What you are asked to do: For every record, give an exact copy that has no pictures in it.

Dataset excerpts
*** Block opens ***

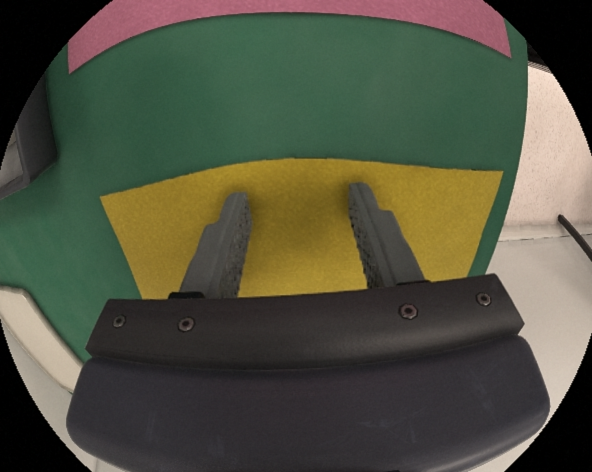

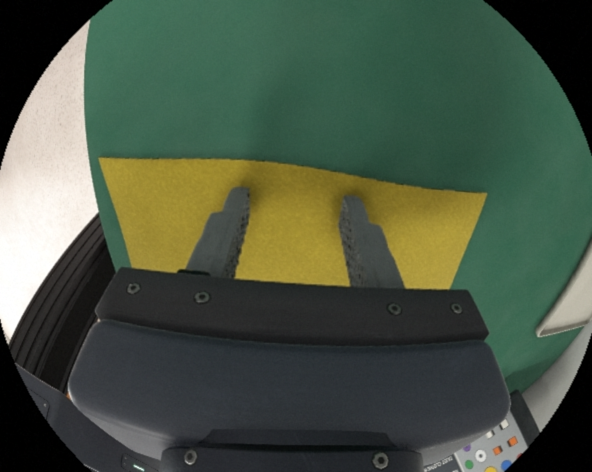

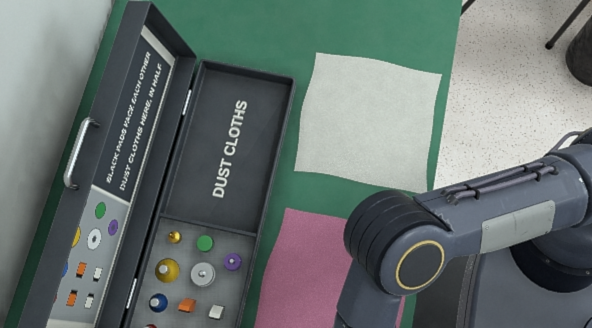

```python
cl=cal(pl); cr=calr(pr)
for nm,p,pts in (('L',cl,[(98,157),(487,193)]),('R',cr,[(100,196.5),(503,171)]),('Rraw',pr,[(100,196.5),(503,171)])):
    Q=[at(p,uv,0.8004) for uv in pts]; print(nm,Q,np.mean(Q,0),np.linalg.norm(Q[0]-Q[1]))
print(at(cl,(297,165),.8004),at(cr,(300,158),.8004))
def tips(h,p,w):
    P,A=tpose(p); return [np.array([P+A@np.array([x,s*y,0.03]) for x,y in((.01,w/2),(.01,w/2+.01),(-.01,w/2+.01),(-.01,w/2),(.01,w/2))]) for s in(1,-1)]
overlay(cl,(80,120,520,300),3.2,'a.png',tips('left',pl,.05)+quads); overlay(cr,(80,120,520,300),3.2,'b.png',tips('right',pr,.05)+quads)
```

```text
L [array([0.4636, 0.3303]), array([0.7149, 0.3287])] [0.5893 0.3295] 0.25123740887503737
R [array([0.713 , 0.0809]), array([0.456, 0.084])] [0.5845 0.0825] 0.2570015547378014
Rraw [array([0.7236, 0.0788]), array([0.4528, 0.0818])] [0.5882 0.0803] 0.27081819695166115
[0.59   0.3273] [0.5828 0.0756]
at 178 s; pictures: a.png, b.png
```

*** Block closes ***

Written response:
```python
cl=cal(pl); cr=calr(pr)
for nm,p,pts in (('L',cl,[(98,157),(487,193)]),('R',cr,[(100,196.5),(503,171)]),('Rraw',pr,[(100,196.5),(503,171)])):
    Q=[at(p,uv,0.8004) for uv in pts]; print(nm,Q,np.mean(Q,0),np.linalg.norm(Q[0]-Q[1]))
print(at(cl,(297,165),.8004),at(cr,(300,158),.8004))
def tips(h,p,w):
    P,A=tpose(p); return [np.array([P+A@np.array([x,s*y,0.03]) for x,y in((.01,w/2),(.01,w/2+.01),(-.01,w/2+.01),(-.01,w/2),(.01,w/2))]) for s in(1,-1)]
overlay(cl,(80,120,520,300),3.2,'a.png',tips('left',pl,.05)+quads); overlay(cr,(80,120,520,300),3.2,'b.png',tips('right',pr,.05)+quads)
```

```text
L [array([0.4636, 0.3303]), array([0.7149, 0.3287])] [0.5893 0.3295] 0.25123740887503737
R [array([0.713 , 0.0809]), array([0.456, 0.084])] [0.5845 0.0825] 0.2570015547378014
Rraw [array([0.7236, 0.0788]), array([0.4528, 0.0818])] [0.5882 0.0803] 0.27081819695166115
[0.59   0.3273] [0.5828 0.0756]
at 178 s; pictures: a.png, b.png
```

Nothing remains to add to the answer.